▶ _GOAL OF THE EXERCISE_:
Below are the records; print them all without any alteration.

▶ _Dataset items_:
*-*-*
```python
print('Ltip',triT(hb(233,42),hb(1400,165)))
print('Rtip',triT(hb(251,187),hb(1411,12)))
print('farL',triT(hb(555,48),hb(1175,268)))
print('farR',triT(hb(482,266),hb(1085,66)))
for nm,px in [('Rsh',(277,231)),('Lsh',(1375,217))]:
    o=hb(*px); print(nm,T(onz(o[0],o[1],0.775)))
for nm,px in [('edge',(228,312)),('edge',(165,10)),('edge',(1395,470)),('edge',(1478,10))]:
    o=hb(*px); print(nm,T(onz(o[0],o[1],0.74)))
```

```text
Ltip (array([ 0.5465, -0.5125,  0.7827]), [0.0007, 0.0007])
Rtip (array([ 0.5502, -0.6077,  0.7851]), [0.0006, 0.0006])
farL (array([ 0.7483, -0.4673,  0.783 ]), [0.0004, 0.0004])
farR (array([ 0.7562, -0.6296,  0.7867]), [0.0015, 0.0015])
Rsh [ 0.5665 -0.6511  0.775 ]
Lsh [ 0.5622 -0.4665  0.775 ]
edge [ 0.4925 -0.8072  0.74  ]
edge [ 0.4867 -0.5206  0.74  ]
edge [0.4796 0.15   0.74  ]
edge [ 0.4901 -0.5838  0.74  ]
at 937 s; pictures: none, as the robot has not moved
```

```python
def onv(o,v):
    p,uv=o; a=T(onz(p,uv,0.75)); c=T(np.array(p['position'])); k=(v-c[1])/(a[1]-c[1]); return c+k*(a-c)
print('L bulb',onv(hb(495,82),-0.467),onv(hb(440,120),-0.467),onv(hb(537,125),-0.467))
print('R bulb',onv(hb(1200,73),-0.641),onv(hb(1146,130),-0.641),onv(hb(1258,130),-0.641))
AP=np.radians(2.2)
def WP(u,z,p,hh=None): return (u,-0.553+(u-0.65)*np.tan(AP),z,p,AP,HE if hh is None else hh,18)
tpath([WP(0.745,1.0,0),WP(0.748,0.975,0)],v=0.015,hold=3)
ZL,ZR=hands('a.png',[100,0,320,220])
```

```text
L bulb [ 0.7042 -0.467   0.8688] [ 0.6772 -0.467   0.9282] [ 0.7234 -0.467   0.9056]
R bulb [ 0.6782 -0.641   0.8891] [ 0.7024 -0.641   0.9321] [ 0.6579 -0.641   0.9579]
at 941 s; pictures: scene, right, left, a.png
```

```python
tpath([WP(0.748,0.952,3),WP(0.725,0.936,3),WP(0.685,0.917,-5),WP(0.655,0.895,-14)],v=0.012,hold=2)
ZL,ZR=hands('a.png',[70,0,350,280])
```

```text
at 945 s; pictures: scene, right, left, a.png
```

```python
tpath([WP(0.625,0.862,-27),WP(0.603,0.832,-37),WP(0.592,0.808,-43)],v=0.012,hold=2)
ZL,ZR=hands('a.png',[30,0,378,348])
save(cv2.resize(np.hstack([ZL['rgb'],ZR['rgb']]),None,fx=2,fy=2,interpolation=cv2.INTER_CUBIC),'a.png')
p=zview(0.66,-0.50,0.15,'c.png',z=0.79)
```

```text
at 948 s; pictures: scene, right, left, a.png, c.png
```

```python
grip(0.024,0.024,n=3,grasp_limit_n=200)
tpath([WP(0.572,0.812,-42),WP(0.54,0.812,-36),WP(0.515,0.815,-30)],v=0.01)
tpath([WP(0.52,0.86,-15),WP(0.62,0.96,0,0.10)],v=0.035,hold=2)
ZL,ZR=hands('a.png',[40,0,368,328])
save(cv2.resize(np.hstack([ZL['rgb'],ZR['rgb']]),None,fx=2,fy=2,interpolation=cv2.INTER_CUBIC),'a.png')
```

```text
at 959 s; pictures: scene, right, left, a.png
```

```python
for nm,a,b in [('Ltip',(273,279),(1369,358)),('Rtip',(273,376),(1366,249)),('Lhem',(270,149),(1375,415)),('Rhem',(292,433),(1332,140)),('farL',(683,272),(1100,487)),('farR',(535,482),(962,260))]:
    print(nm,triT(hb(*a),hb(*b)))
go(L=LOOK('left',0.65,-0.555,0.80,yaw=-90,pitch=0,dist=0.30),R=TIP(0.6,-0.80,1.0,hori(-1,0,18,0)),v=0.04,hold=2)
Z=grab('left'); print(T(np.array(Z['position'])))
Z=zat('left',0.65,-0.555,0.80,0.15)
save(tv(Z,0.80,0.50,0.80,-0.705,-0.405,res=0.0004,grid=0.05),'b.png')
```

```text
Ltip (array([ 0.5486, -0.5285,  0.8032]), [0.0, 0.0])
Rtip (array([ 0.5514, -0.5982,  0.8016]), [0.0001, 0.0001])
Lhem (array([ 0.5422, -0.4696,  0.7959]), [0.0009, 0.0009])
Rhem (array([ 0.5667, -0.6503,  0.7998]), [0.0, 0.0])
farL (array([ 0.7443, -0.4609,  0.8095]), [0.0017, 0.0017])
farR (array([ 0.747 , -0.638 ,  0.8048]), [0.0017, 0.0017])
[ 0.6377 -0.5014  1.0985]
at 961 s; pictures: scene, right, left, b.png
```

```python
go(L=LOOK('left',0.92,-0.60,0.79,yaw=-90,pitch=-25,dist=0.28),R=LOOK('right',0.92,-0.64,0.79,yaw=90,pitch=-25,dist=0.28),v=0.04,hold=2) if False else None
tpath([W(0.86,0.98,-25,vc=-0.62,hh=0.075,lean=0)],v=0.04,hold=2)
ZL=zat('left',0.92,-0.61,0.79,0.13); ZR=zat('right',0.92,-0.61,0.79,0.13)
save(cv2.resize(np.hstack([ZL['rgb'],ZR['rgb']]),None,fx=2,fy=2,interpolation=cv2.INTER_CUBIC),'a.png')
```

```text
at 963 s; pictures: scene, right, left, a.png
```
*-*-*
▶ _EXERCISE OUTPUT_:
```python
print('Ltip',triT(hb(233,42),hb(1400,165)))
print('Rtip',triT(hb(251,187),hb(1411,12)))
print('farL',triT(hb(555,48),hb(1175,268)))
print('farR',triT(hb(482,266),hb(1085,66)))
for nm,px in [('Rsh',(277,231)),('Lsh',(1375,217))]:
    o=hb(*px); print(nm,T(onz(o[0],o[1],0.775)))
for nm,px in [('edge',(228,312)),('edge',(165,10)),('edge',(1395,470)),('edge',(1478,10))]:
    o=hb(*px); print(nm,T(onz(o[0],o[1],0.74)))
```

```text
Ltip (array([ 0.5465, -0.5125,  0.7827]), [0.0007, 0.0007])
Rtip (array([ 0.5502, -0.6077,  0.7851]), [0.0006, 0.0006])
farL (array([ 0.7483, -0.4673,  0.783 ]), [0.0004, 0.0004])
farR (array([ 0.7562, -0.6296,  0.7867]), [0.0015, 0.0015])
Rsh [ 0.5665 -0.6511  0.775 ]
Lsh [ 0.5622 -0.4665  0.775 ]
edge [ 0.4925 -0.8072  0.74  ]
edge [ 0.4867 -0.5206  0.74  ]
edge [0.4796 0.15   0.74  ]
edge [ 0.4901 -0.5838  0.74  ]
at 937 s; pictures: none, as the robot has not moved
```

```python
def onv(o,v):
    p,uv=o; a=T(onz(p,uv,0.75)); c=T(np.array(p['position'])); k=(v-c[1])/(a[1]-c[1]); return c+k*(a-c)
print('L bulb',onv(hb(495,82),-0.467),onv(hb(440,120),-0.467),onv(hb(537,125),-0.467))
print('R bulb',onv(hb(1200,73),-0.641),onv(hb(1146,130),-0.641),onv(hb(1258,130),-0.641))
AP=np.radians(2.2)
def WP(u,z,p,hh=None): return (u,-0.553+(u-0.65)*np.tan(AP),z,p,AP,HE if hh is None else hh,18)
tpath([WP(0.745,1.0,0),WP(0.748,0.975,0)],v=0.015,hold=3)
ZL,ZR=hands('a.png',[100,0,320,220])
```

```text
L bulb [ 0.7042 -0.467   0.8688] [ 0.6772 -0.467   0.9282] [ 0.7234 -0.467   0.9056]
R bulb [ 0.6782 -0.641   0.8891] [ 0.7024 -0.641   0.9321] [ 0.6579 -0.641   0.9579]
at 941 s; pictures: scene, right, left, a.png
```

```python
tpath([WP(0.748,0.952,3),WP(0.725,0.936,3),WP(0.685,0.917,-5),WP(0.655,0.895,-14)],v=0.012,hold=2)
ZL,ZR=hands('a.png',[70,0,350,280])
```

```text
at 945 s; pictures: scene, right, left, a.png
```

```python
tpath([WP(0.625,0.862,-27),WP(0.603,0.832,-37),WP(0.592,0.808,-43)],v=0.012,hold=2)
ZL,ZR=hands('a.png',[30,0,378,348])
save(cv2.resize(np.hstack([ZL['rgb'],ZR['rgb']]),None,fx=2,fy=2,interpolation=cv2.INTER_CUBIC),'a.png')
p=zview(0.66,-0.50,0.15,'c.png',z=0.79)
```

```text
at 948 s; pictures: scene, right, left, a.png, c.png
```

```python
grip(0.024,0.024,n=3,grasp_limit_n=200)
tpath([WP(0.572,0.812,-42),WP(0.54,0.812,-36),WP(0.515,0.815,-30)],v=0.01)
tpath([WP(0.52,0.86,-15),WP(0.62,0.96,0,0.10)],v=0.035,hold=2)
ZL,ZR=hands('a.png',[40,0,368,328])
save(cv2.resize(np.hstack([ZL['rgb'],ZR['rgb']]),None,fx=2,fy=2,interpolation=cv2.INTER_CUBIC),'a.png')
```

```text
at 959 s; pictures: scene, right, left, a.png
```

```python
for nm,a,b in [('Ltip',(273,279),(1369,358)),('Rtip',(273,376),(1366,249)),('Lhem',(270,149),(1375,415)),('Rhem',(292,433),(1332,140)),('farL',(683,272),(1100,487)),('farR',(535,482),(962,260))]:
    print(nm,triT(hb(*a),hb(*b)))
go(L=LOOK('left',0.65,-0.555,0.80,yaw=-90,pitch=0,dist=0.30),R=TIP(0.6,-0.80,1.0,hori(-1,0,18,0)),v=0.04,hold=2)
Z=grab('left'); print(T(np.array(Z['position'])))
Z=zat('left',0.65,-0.555,0.80,0.15)
save(tv(Z,0.80,0.50,0.80,-0.705,-0.405,res=0.0004,grid=0.05),'b.png')
```

```text
Ltip (array([ 0.5486, -0.5285,  0.8032]), [0.0, 0.0])
Rtip (array([ 0.5514, -0.5982,  0.8016]), [0.0001, 0.0001])
Lhem (array([ 0.5422, -0.4696,  0.7959]), [0.0009, 0.0009])
Rhem (array([ 0.5667, -0.6503,  0.7998]), [0.0, 0.0])
farL (array([ 0.7443, -0.4609,  0.8095]), [0.0017, 0.0017])
farR (array([ 0.747 , -0.638 ,  0.8048]), [0.0017, 0.0017])
[ 0.6377 -0.5014  1.0985]
at 961 s; pictures: scene, right, left, b.png
```

```python
go(L=LOOK('left',0.92,-0.60,0.79,yaw=-90,pitch=-25,dist=0.28),R=LOOK('right',0.92,-0.64,0.79,yaw=90,pitch=-25,dist=0.28),v=0.04,hold=2) if False else None
tpath([W(0.86,0.98,-25,vc=-0.62,hh=0.075,lean=0)],v=0.04,hold=2)
ZL=zat('left',0.92,-0.61,0.79,0.13); ZR=zat('right',0.92,-0.61,0.79,0.13)
save(cv2.resize(np.hstack([ZL['rgb'],ZR['rgb']]),None,fx=2,fy=2,interpolation=cv2.INTER_CUBIC),'a.png')
```

```text
at 963 s; pictures: scene, right, left, a.png
```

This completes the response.